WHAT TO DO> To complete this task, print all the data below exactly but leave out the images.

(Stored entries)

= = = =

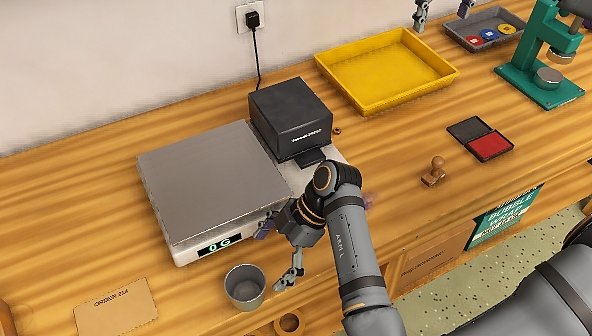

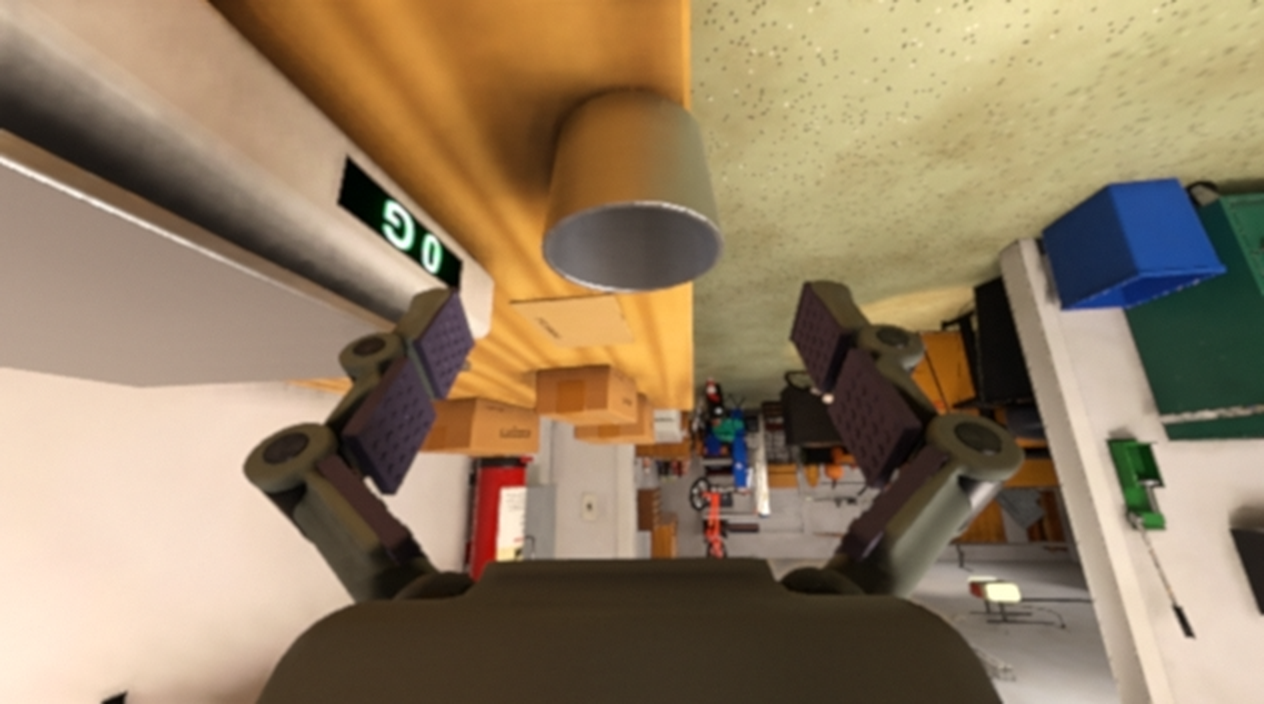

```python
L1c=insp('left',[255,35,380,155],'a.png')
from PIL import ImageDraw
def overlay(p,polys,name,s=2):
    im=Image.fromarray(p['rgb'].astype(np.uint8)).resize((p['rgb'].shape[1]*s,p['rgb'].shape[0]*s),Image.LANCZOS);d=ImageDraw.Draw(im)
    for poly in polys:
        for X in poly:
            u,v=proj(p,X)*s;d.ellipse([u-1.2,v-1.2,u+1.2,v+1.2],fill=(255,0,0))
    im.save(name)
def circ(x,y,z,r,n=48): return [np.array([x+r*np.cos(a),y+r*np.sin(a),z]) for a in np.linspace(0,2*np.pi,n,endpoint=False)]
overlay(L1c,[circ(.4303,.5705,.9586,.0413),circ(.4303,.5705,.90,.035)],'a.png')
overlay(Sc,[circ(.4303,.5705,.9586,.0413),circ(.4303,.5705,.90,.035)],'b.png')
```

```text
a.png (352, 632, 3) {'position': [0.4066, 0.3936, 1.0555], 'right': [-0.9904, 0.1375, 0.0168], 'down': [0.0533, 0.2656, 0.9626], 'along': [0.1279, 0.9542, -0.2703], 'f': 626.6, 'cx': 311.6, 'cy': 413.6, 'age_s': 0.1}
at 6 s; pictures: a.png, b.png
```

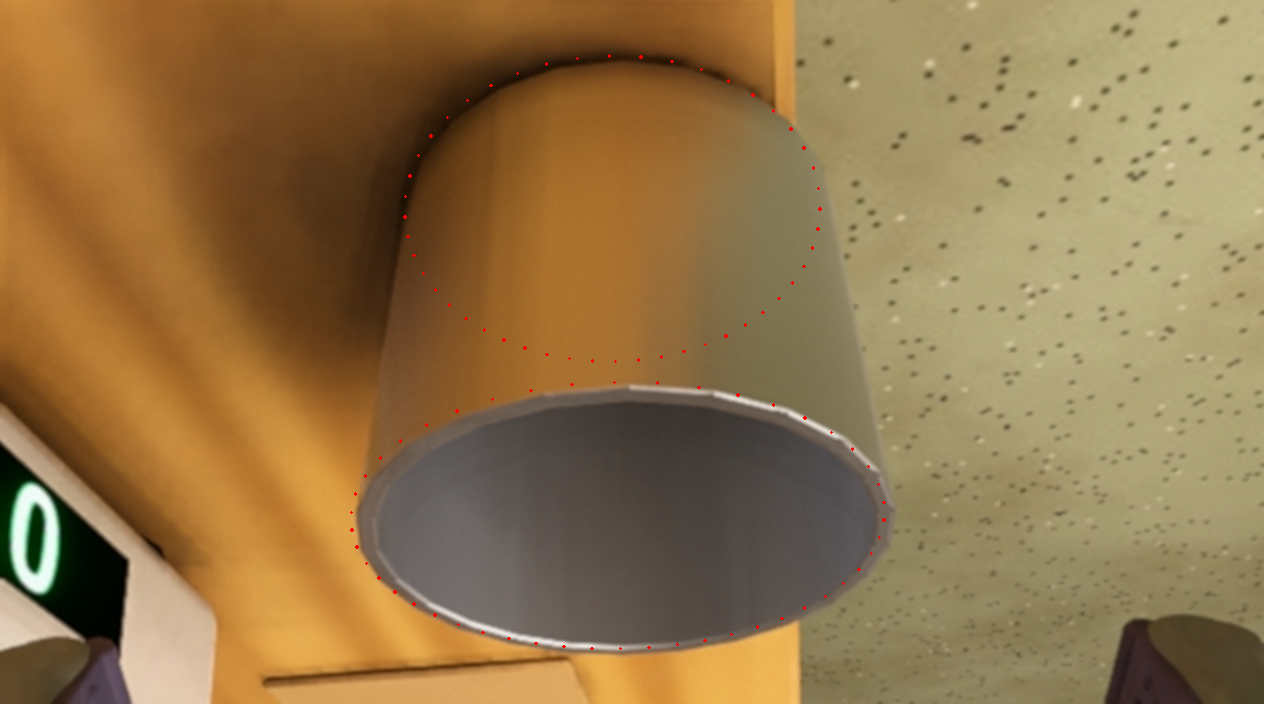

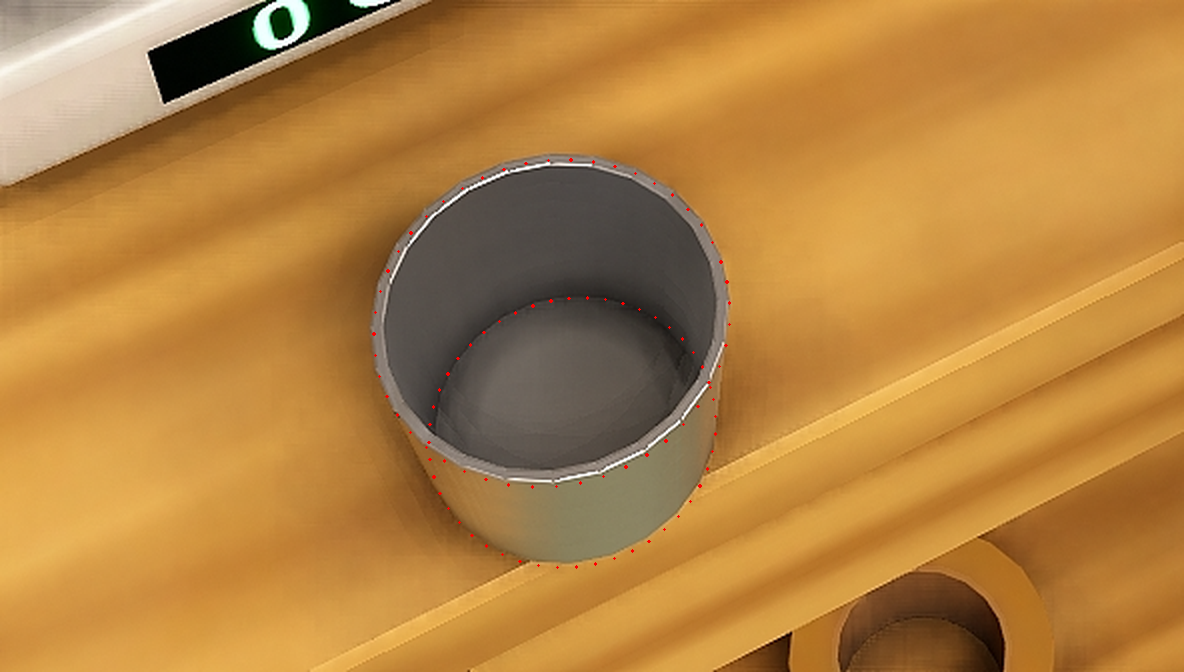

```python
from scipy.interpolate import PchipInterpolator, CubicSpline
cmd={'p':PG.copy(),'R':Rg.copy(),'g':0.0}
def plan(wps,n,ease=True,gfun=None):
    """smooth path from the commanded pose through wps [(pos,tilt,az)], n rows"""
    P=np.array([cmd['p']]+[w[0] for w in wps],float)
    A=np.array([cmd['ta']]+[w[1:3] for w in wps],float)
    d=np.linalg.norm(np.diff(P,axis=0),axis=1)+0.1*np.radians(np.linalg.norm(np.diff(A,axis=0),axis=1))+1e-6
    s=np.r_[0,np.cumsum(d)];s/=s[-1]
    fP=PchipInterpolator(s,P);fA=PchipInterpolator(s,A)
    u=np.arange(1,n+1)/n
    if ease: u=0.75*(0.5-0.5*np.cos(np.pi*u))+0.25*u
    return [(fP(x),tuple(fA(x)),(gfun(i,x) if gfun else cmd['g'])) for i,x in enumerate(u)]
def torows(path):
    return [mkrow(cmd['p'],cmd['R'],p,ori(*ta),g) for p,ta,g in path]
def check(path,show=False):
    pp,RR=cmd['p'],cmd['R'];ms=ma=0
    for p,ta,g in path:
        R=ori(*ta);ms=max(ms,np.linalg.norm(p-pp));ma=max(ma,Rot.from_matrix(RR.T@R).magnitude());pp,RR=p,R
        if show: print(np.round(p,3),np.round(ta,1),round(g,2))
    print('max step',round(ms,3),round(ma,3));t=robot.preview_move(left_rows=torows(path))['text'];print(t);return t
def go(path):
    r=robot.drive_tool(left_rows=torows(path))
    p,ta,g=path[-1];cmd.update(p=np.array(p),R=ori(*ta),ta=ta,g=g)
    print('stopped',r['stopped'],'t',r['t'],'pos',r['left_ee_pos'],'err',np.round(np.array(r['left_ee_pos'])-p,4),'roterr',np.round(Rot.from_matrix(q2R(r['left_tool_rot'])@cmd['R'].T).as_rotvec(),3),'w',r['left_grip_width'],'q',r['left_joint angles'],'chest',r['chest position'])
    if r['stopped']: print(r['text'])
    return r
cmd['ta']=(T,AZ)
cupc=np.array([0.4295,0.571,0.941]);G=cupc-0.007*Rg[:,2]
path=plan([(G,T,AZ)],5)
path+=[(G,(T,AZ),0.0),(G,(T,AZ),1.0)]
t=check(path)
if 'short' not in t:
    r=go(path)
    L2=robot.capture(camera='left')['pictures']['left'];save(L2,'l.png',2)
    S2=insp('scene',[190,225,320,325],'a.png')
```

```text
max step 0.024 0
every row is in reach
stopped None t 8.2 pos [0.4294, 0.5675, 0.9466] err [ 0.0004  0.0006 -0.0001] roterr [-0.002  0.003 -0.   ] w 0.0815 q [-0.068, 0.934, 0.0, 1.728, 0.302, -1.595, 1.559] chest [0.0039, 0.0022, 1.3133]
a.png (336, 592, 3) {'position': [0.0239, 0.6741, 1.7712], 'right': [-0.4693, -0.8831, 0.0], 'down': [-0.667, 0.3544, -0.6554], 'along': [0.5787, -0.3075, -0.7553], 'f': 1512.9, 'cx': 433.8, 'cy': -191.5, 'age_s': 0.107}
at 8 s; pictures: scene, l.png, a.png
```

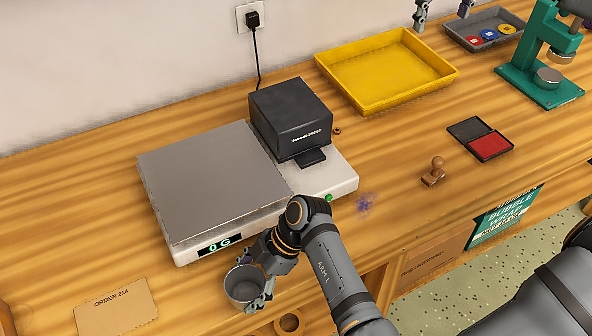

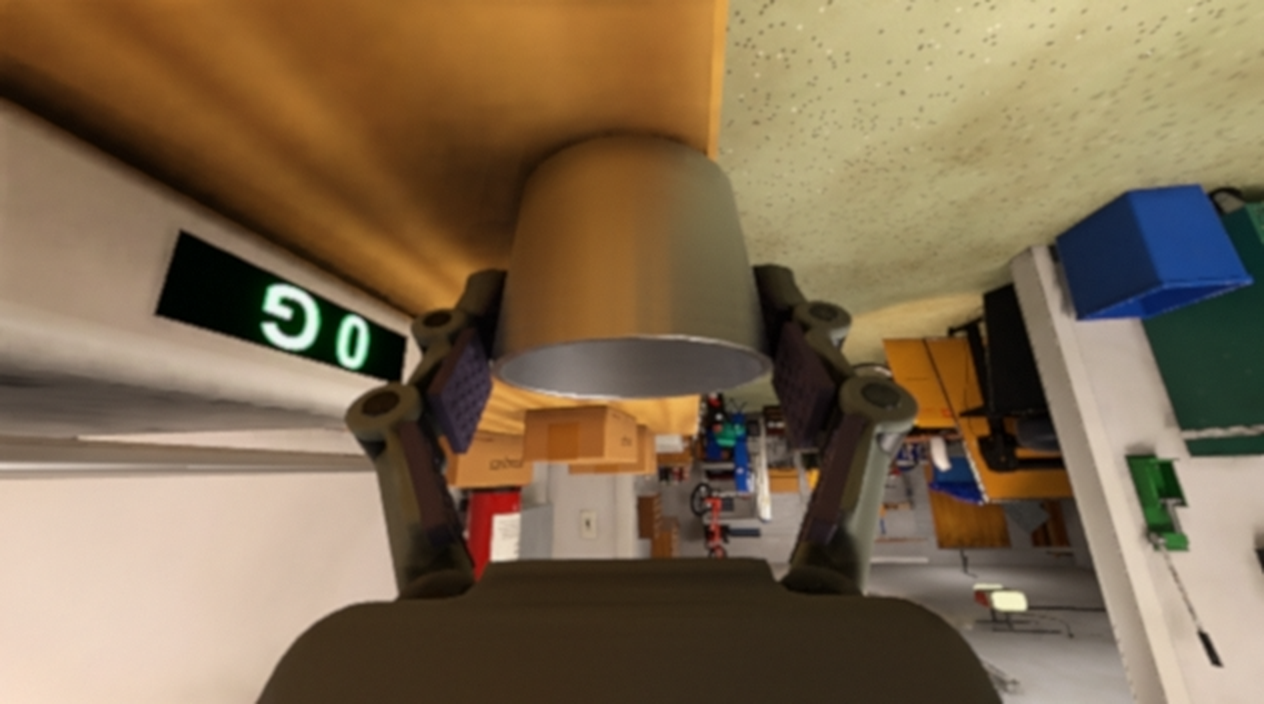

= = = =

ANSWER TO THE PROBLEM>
```python
L1c=insp('left',[255,35,380,155],'a.png')
from PIL import ImageDraw
def overlay(p,polys,name,s=2):
    im=Image.fromarray(p['rgb'].astype(np.uint8)).resize((p['rgb'].shape[1]*s,p['rgb'].shape[0]*s),Image.LANCZOS);d=ImageDraw.Draw(im)
    for poly in polys:
        for X in poly:
            u,v=proj(p,X)*s;d.ellipse([u-1.2,v-1.2,u+1.2,v+1.2],fill=(255,0,0))
    im.save(name)
def circ(x,y,z,r,n=48): return [np.array([x+r*np.cos(a),y+r*np.sin(a),z]) for a in np.linspace(0,2*np.pi,n,endpoint=False)]
overlay(L1c,[circ(.4303,.5705,.9586,.0413),circ(.4303,.5705,.90,.035)],'a.png')
overlay(Sc,[circ(.4303,.5705,.9586,.0413),circ(.4303,.5705,.90,.035)],'b.png')
```

```text
a.png (352, 632, 3) {'position': [0.4066, 0.3936, 1.0555], 'right': [-0.9904, 0.1375, 0.0168], 'down': [0.0533, 0.2656, 0.9626], 'along': [0.1279, 0.9542, -0.2703], 'f': 626.6, 'cx': 311.6, 'cy': 413.6, 'age_s': 0.1}
at 6 s; pictures: a.png, b.png
```



```python
from scipy.interpolate import PchipInterpolator, CubicSpline
cmd={'p':PG.copy(),'R':Rg.copy(),'g':0.0}
def plan(wps,n,ease=True,gfun=None):
    """smooth path from the commanded pose through wps [(pos,tilt,az)], n rows"""
    P=np.array([cmd['p']]+[w[0] for w in wps],float)
    A=np.array([cmd['ta']]+[w[1:3] for w in wps],float)
    d=np.linalg.norm(np.diff(P,axis=0),axis=1)+0.1*np.radians(np.linalg.norm(np.diff(A,axis=0),axis=1))+1e-6
    s=np.r_[0,np.cumsum(d)];s/=s[-1]
    fP=PchipInterpolator(s,P);fA=PchipInterpolator(s,A)
    u=np.arange(1,n+1)/n
    if ease: u=0.75*(0.5-0.5*np.cos(np.pi*u))+0.25*u
    return [(fP(x),tuple(fA(x)),(gfun(i,x) if gfun else cmd['g'])) for i,x in enumerate(u)]
def torows(path):
    return [mkrow(cmd['p'],cmd['R'],p,ori(*ta),g) for p,ta,g in path]
def check(path,show=False):
    pp,RR=cmd['p'],cmd['R'];ms=ma=0
    for p,ta,g in path:
        R=ori(*ta);ms=max(ms,np.linalg.norm(p-pp));ma=max(ma,Rot.from_matrix(RR.T@R).magnitude());pp,RR=p,R
        if show: print(np.round(p,3),np.round(ta,1),round(g,2))
    print('max step',round(ms,3),round(ma,3));t=robot.preview_move(left_rows=torows(path))['text'];print(t);return t
def go(path):
    r=robot.drive_tool(left_rows=torows(path))
    p,ta,g=path[-1];cmd.update(p=np.array(p),R=ori(*ta),ta=ta,g=g)
    print('stopped',r['stopped'],'t',r['t'],'pos',r['left_ee_pos'],'err',np.round(np.array(r['left_ee_pos'])-p,4),'roterr',np.round(Rot.from_matrix(q2R(r['left_tool_rot'])@cmd['R'].T).as_rotvec(),3),'w',r['left_grip_width'],'q',r['left_joint angles'],'chest',r['chest position'])
    if r['stopped']: print(r['text'])
    return r
cmd['ta']=(T,AZ)
cupc=np.array([0.4295,0.571,0.941]);G=cupc-0.007*Rg[:,2]
path=plan([(G,T,AZ)],5)
path+=[(G,(T,AZ),0.0),(G,(T,AZ),1.0)]
t=check(path)
if 'short' not in t:
    r=go(path)
    L2=robot.capture(camera='left')['pictures']['left'];save(L2,'l.png',2)
    S2=insp('scene',[190,225,320,325],'a.png')
```

```text
max step 0.024 0
every row is in reach
stopped None t 8.2 pos [0.4294, 0.5675, 0.9466] err [ 0.0004  0.0006 -0.0001] roterr [-0.002  0.003 -0.   ] w 0.0815 q [-0.068, 0.934, 0.0, 1.728, 0.302, -1.595, 1.559] chest [0.0039, 0.0022, 1.3133]
a.png (336, 592, 3) {'position': [0.0239, 0.6741, 1.7712], 'right': [-0.4693, -0.8831, 0.0], 'down': [-0.667, 0.3544, -0.6554], 'along': [0.5787, -0.3075, -0.7553], 'f': 1512.9, 'cx': 433.8, 'cy': -191.5, 'age_s': 0.107}
at 8 s; pictures: scene, l.png, a.png
```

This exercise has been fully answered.